The Dude wrote:I have three arguments against the evidentiary stalemate (which I think is rhetorical garbage cooked up by apologists like Terryl "Care Bear" Givens).
1) Let's assume for a moment that there is an exactly equal amount of evidence for and against. So what? You have to be suckered into Pascal's wager to leap from "evidentiary stalemate" to actual belief.
2) The notion of evidentiary stalemate subtly assumes that the apologetic and critical sides of the debate are trying to build separate cases built on evidence. But that is not so. The burden of proof is on the believers -- they are the ones who believe in a celestial teapot that's too small to be seen, that's full of mystery and illogical contradictions. If the evidentiary situation really is what apologists are saying, then they loose: the rational thing to do is not believe their outlandish claims.

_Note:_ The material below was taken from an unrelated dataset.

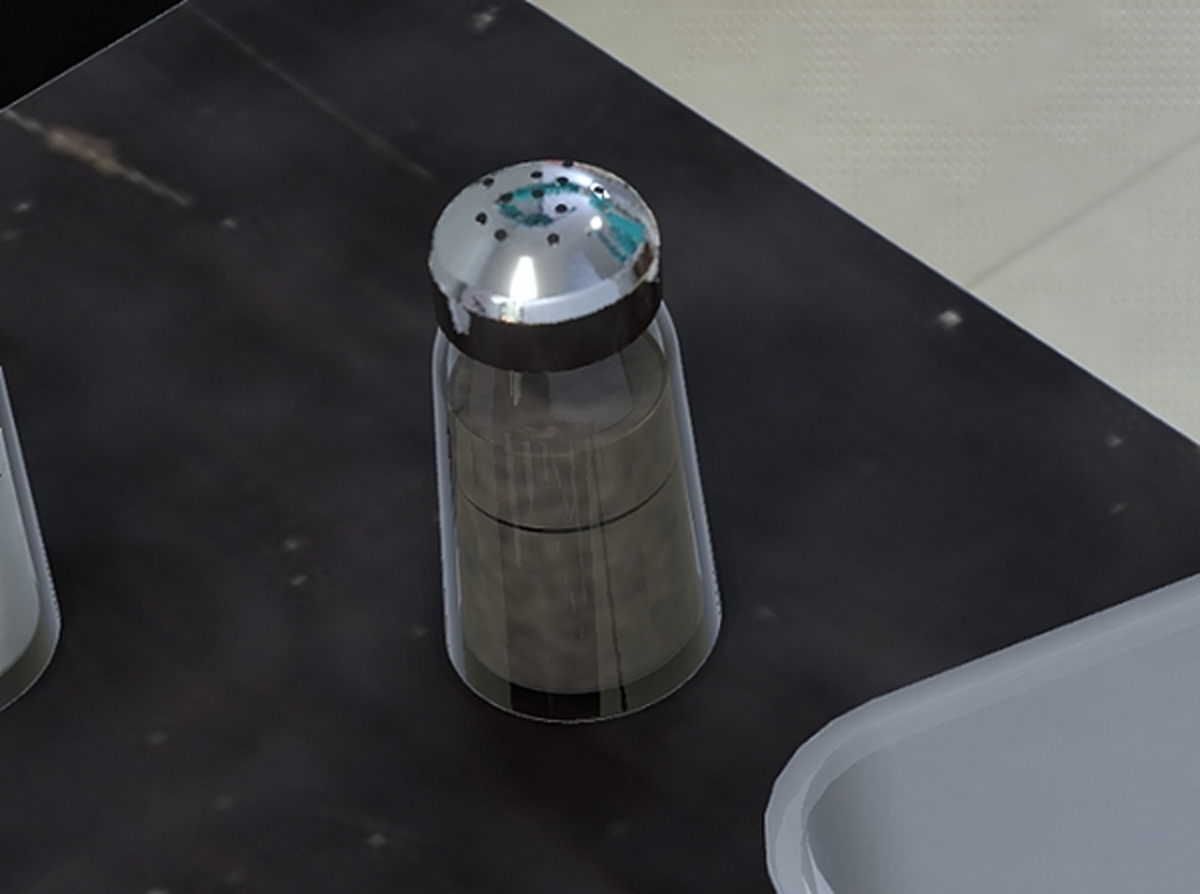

3) There's actually a lot of evidence against LDS claims, or at least very fishy stuff that makes perfect sense once viewed from the critical standpoint. The Book of Mormon is the one thing, in my opinion, that apologists have going for them in that critics have a hard time explaining how the book came about. However, once you get past the existence of the book and examine its content, it stinks to high heaven and provides some of the best material for arguments against LDS claims. They would be better off with no evidence than with the burden of explaining how the Book of Mormon could possibly be history.
I think you fail (uncharitably so, I might add) to recognize that a great many believers (be they LDS or non-LDS Christians) are in fact able to perceive what they genuinely regard as evidence that supports their belief – whether that belief is in the Bible or in the Book of Mormon. Intelligent people all, they simply cultivate a side of themselves (the spiritual) that they consider to be as reliable in acquiring “truth” as is the naturalistic, scientific method – each in its own realm.
You want to automatically reduce the question vis-à-vis the Book of Mormon to one of historicity, but that is a term that is applicable only in the realm of the naturalistic/scientific. Very few, if any, believers in the Bible and Book of Mormon base their belief on whether or not archaeologists and anthropologists, in their respective disciplines, support that belief. In fact, millions of people have lived and died comfortable, confident, and comforted by their belief in these scriptures despite the fact that they never knew anything concerning “scientific” support for their faith.
Now, you will no doubt scoff, claiming that their faith is nothing more than entertaining belief in an invisible “celestial teapot.” They (and I) strongly dispute that facile conclusion. Quite simply, we feel that there is a different category of knowledge to which we believe we have access. We don’t pretend that this knowledge can be tested by just anyone; that we can submit our “data” to some “objective” third-party and appeal to them to “confirm” our faith. But that doesn’t make it any less real – at least to those of us who have accumulated a body of what we consider to be persuasive evidence to support our beliefs.
I know it is quite easy for you, coming as you do from an absolute commitment to a naturalistic world view, to dismiss our claims that there is substance to our faith. But I consider that to be a profoundly ignorant, perhaps even arrogant, stance for you to take given that we consider you to be uniquely unqualified to speak to the topic in the first place. You are certainly free to discount, dismiss, and even deride the rationality of those of us who proclaim a sincere faith in revealed scripture, but you do so at the expense of your stature as a true agnostic: you may not consider it possible to know such things, but it is hardly reasonable to authoritatively proclaim that no one else can know.